MHAI'm not necessarily a gamer, but I was always interested in games, and gaming as a really interesting way of experiencing space — also designing space around the body, in the way that I described Laliwala where something fits or encapsulates your body. When you get into it, games are designed not from the outside, but from inside out; from the experience. So if you are imagining how a player is meant to navigate through a tunnel, you start by planning it around this movement so that the tunnel can accommodate the mission in motion and then you're building the space outwards. There's also this technique called billboarding, where you place two-dimensional images in the distance — this gives the impression that there's more of the world over there, but there's not necessarily any navigable space to get to it. Effectively you build this Hollywood set while you focus on creating the experience at the center. That aspect of storytelling is really interesting because it's the inverse of master planning, of working from this God's eye view. In my case, that was already a crucial method for destabilising the narrative of Lalibela, into what I then considered as three separate narratives.

I separated them into three because I wanted to tackle them individually, but also because I wanted to create characters and perhaps even players who need to unlearn, essentially. I found that all my characters or narratives were archetypes of the things that I wanted to resist. They were all patriarchal figures. One is the colonial white saviour, an Indiana Jones spoof, called Kentucky Johnson, a fictional heroic conservationist. Basically, these Egyptologists were considered adventurers, but without any critical lens of the actual colonial plunderer they were responsible for. The second player or hero, Yohannes — the one that feels like more of a personal adversary — is an Ethiopian conservative, Orthodox male who resides on the site.
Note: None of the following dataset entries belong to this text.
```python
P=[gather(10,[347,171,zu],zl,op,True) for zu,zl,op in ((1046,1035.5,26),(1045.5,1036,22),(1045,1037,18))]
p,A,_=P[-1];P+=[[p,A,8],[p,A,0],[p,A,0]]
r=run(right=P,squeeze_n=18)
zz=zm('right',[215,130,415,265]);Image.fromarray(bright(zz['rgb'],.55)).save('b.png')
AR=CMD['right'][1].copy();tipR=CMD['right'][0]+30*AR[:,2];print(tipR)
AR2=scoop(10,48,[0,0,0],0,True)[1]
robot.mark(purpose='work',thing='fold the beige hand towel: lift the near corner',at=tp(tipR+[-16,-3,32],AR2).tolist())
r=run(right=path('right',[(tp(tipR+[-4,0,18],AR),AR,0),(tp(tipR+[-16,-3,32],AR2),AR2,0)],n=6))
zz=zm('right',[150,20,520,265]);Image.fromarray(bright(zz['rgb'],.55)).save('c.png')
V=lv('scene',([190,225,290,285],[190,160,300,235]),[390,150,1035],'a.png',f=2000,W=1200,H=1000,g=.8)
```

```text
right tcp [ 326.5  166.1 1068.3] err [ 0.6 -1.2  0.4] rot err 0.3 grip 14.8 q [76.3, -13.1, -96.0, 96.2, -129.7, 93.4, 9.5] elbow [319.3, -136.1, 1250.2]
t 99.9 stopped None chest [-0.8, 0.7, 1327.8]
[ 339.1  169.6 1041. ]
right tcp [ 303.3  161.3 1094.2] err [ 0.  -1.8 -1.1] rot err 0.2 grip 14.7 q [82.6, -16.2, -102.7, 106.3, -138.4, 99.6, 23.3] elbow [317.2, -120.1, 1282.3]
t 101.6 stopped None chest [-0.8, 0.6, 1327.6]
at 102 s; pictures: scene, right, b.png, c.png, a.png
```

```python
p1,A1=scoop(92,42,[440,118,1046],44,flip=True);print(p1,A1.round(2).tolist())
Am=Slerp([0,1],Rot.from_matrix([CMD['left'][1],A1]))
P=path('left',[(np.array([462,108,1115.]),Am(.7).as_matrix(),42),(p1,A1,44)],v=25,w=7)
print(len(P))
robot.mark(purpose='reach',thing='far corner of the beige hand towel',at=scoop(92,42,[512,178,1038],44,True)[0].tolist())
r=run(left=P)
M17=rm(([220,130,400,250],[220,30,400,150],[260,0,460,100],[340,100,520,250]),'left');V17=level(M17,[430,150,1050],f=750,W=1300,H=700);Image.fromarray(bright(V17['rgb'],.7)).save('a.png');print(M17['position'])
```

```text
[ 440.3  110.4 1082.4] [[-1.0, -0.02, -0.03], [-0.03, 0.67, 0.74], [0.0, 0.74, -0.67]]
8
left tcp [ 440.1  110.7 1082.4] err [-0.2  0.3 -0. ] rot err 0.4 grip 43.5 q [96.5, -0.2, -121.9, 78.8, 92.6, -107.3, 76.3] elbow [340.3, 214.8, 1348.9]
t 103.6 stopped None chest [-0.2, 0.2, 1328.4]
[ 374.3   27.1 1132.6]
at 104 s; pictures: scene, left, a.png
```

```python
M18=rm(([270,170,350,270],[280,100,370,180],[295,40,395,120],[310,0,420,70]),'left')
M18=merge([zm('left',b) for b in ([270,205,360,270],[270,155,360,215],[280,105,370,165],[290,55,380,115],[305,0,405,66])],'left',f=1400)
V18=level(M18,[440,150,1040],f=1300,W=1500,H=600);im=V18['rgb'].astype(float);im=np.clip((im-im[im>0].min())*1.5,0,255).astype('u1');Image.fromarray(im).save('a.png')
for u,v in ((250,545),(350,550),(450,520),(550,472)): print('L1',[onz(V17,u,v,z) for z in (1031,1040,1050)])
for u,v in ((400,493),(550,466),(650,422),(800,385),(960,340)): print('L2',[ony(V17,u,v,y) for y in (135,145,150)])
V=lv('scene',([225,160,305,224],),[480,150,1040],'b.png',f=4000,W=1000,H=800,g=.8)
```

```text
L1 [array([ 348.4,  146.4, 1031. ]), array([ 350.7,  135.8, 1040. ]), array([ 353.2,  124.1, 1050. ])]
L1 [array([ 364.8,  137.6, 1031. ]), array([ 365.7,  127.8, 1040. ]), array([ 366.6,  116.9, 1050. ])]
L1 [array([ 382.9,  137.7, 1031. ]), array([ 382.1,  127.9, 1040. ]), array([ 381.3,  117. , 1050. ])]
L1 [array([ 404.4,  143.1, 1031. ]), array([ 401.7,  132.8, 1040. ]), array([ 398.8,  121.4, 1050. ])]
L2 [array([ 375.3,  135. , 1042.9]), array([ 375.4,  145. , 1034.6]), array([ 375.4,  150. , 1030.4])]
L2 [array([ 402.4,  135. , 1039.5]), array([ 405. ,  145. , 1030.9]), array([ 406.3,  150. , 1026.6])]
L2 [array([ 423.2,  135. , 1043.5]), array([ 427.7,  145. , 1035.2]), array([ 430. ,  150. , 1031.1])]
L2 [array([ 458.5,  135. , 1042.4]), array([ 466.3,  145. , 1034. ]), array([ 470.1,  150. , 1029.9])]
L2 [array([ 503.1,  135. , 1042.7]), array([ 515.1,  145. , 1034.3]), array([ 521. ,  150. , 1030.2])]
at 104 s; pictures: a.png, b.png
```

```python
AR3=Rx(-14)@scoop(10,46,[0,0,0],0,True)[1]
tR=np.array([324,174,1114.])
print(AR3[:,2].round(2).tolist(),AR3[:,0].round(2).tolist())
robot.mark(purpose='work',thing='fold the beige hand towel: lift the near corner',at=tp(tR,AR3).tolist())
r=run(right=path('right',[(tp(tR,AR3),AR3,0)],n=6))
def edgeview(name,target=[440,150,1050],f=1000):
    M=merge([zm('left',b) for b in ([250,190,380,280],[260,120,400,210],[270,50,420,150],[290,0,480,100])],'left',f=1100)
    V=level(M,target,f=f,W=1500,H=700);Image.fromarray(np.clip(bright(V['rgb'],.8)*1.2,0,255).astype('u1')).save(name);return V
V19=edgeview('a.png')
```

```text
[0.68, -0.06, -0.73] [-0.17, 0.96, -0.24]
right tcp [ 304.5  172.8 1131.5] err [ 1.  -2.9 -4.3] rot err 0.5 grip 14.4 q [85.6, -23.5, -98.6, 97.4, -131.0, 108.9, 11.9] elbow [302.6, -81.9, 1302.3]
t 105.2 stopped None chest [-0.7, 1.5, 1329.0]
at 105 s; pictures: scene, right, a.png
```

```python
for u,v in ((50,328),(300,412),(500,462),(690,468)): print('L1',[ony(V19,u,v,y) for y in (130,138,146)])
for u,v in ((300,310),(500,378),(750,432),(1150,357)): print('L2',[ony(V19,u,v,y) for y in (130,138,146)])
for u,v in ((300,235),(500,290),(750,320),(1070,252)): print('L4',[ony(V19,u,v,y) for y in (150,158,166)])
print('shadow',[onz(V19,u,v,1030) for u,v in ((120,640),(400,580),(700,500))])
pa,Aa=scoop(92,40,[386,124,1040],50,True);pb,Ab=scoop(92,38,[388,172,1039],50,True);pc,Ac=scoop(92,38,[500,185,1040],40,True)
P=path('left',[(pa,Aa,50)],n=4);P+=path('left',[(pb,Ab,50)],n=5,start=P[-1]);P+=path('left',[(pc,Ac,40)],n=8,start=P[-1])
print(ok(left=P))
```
In reality some of these men are actually trained to be guardians and help maintain the site, but I feel like quite a lot of them are just there: either as churchgoers or opportunistic tour guides, they meld into one character for me. As a visitor myself, these characters have often approached me to repeatedly tell me that construction of Lalibela can only be credited to God and his angels and not to raise any questions on how the site was dug up or the rock was carved and at the same time reminding me how to conduct myself and dress appropriately in holy site. It’s as if they are placed there to block the inquiry into what the structures were intended for, especially if the answers step beyond the Christian imaginary.

The last character is Sebi, an Afrodiasporic man, sometimes referred to as a hotep. This sort of Rastafarian coded character is interested in claiming Black sovereignty and using very ancient civilisations like Abyssinia and Egypt as ways of ratifying those beliefs —again, without a critical lens and also with a very patriarchal understanding of monarchy and gender binaries. When you're navigating this VR game that I've constructed, you get to pick from these three players. You're not told what you’re going to unlearn; rather, you choose the character with whom you might have an affinity. It's interesting to watch people play because you see what people reach for (this holds true for normal games too). They want to play the hero or invert what their body would normally be.

Within each of these three different trajectories, you're still sharing the same sites or spaces. I'm using game tropes “loot” and gaining points, so I'm leaning into this very popular visual language in gaming, where you see a shiny object and you know you have to collect it in order to progress. As a player,you unknowingly start collecting and collecting — and then you're met with a confrontation with one of the other characters (NPCs) who asks, why are you stealing? So that conversation starts to happen. Why is there this almost innate understanding of conquest or penetration as the way to move through a foreign landscape, in order to advance through most commercial games? Why is there this logic of collecting and accumulating, without thinking of where you're taking it from? The contentious conversations around repatriation of looted artefacts enters that sphere — but playfully, and in a way that is not immediately apparent to the player or to the visitor. That's one example. But basically, that's how you would navigate this terrain.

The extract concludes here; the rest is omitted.